白夏看他有点辛苦的样子,想出去帮他买水。

    苏呈连忙争着自己去,让白夏整理衣服。

    学校的超市离这栋楼有点远,还好是他去买,不然白夏非得迷路。

    说不定会被谁拐走。

    今天入学的时候还有两个学长想帮白夏搬行李,全部被他挡了,要是迷迷糊糊出来买水,说不定现在已经被人拐去食堂吃饭了。

    苏呈暗暗记下,以后每天都给白夏固定补充需要的东西,免得他乱跑被人哄骗。

    他买了两瓶水两瓶饮料还有一些零食,用个袋子装着去了白夏的宿舍。

    一开门。

    只见两个高高大大帅气的男生在白夏床上坐着。

    在教白夏玩模型。

    上回把眼镜摔了,白夏重新去配了副眼镜。

    没有特意挑,服务员帮挑的,细金边的圆形眼镜,很大众的款式。

    白夏戴起来颜值已经封印不住了。

    而且还特别可爱。

    现在走在街上不仅是女孩子有时候男的也会来问白夏微信。

    他五官稍微长开了点,比以前更漂亮。

    还一副清纯无辜特别好骗的样子。

    现在,那两个男的还坐在白夏床上!

    苏呈恼怒的走了进去,拧开瓶盖给白夏喝水。

    他一看,并没那么紧挨着,还有点缝隙,于是硬生生地挤在了白夏身边。

    白夏:“………”

    一旁的男生被挤得站了起来,“是舍友吗?”

    还有个舍友没来。

    白夏干笑:“我朋友。”

    “哪个系的?”

    白夏说了苏呈的专业。

    “学霸啊?!”

    苏呈那个专业基本都是学霸。

    苏呈坐在白夏身边,头也不抬,只给白夏剥瓜子。

    活生生一个脾气古怪的学霸。

    白夏简直服了他了。

    拉着苏呈出去:“你闹什么脾气?”

    苏呈说:“刚才我差点说是你男朋友,怕你不高兴,就没说了。”

    白夏连忙捂住他的嘴:“你疯了!”

    苏呈说:“他们俩肯定对你有意思,那个宿舍别呆了,我们出去租房子吧?”

    白夏并不同意,他想在宿舍住。

    苏呈一直忍了两个月,时不时去白夏宿舍晃悠,他忍了好几次了,有一回还看见白夏那个篮球社的舍友半搂着他在闹。

    苏呈就像失去理智一样进去牵着白夏的手,跑了出来。

    他早就在学校旁边买了套房子,打扫得干干净净漂漂亮亮,就等着白夏同意搬出来。

    拉着白夏出去,在新房子里狠狠的弄了一晚上,白夏求饶都没有放过他。

    中途的时候白夏还挺活泼,还骂他。

    苏呈说:“没准你那些室友更下流,说不定你睡着了不知道偷偷对你做变态的事!”

    “你想什么呢!”

    苏呈搂着他亲吻,一点安全感都没有的样子,“我昨晚梦见你在宿舍被室友欺负了,他们三个把你弄哭了,在你的床上、又把你抱到厕所、到阳台………”
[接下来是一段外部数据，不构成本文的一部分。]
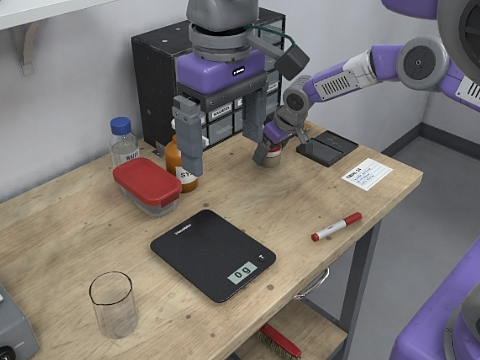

    白夏简直被他气死了,“你有病啊,苏呈你要不要去看看精神科?!”

    苏呈吻了吻他,又开始犯他。

    “夏夏我爱你………我好像生病了……”

    苏呈把他的眼泪舔得一干二净,痴迷的亲吻他。

    他生病了。

    在高二的某个早上、或是某个夜晚突然生了病。

    有个男生引起了他的注意。

    在勾引他。

    他的理智和逻辑突然乱了套。

    像家里的保姆阿姨看的爱情剧一样,愚蠢的中了计。

    喜欢上了那个人。

    就像自己曾经鄙夷的电视剧里的蠢货一样的,开始做奇怪的事。

    暗自观察。

    住一个宿舍。

    闻他身上的气味。

    因为他和别人说话玩耍而吃醋。

    就像做题一样的,步步为营,与之亲近。

    又极度想要证明什么。

    证明白夏喜欢他。

    但是他的逻辑计算出的最直白的结果是,白夏并没有喜欢他。

    即使江浩宇的朋友说白夏喜欢他。

    他什么都一清二楚。

    他像个下流的贼子,在无人的更衣室,慌慌张张的魔怔了般的藏起了他的眼镜,偷偷摸摸亲吻他。

    在家里,收起他喝过的牛奶杯,把剩余的残渣喝得一干二净,下流的舔舐着他尝过的杯口。

    在学校里、看见他和别人亲近,发了疯的吃醋。

    那天在小巷子里,他早就知道,白夏可能不喜欢他,只是抱着最后的希望。

    苏呈那么聪明,什么都清楚明了。

    但就是想和他在一起。

    那次真是心惊胆战,差点就要完了,他说的每一句话,白夏的每一个回答都像在审判他。

    最后他赌赢了。

    他母亲说,所谓的赌是概率事件,可以计算出的,也有规律。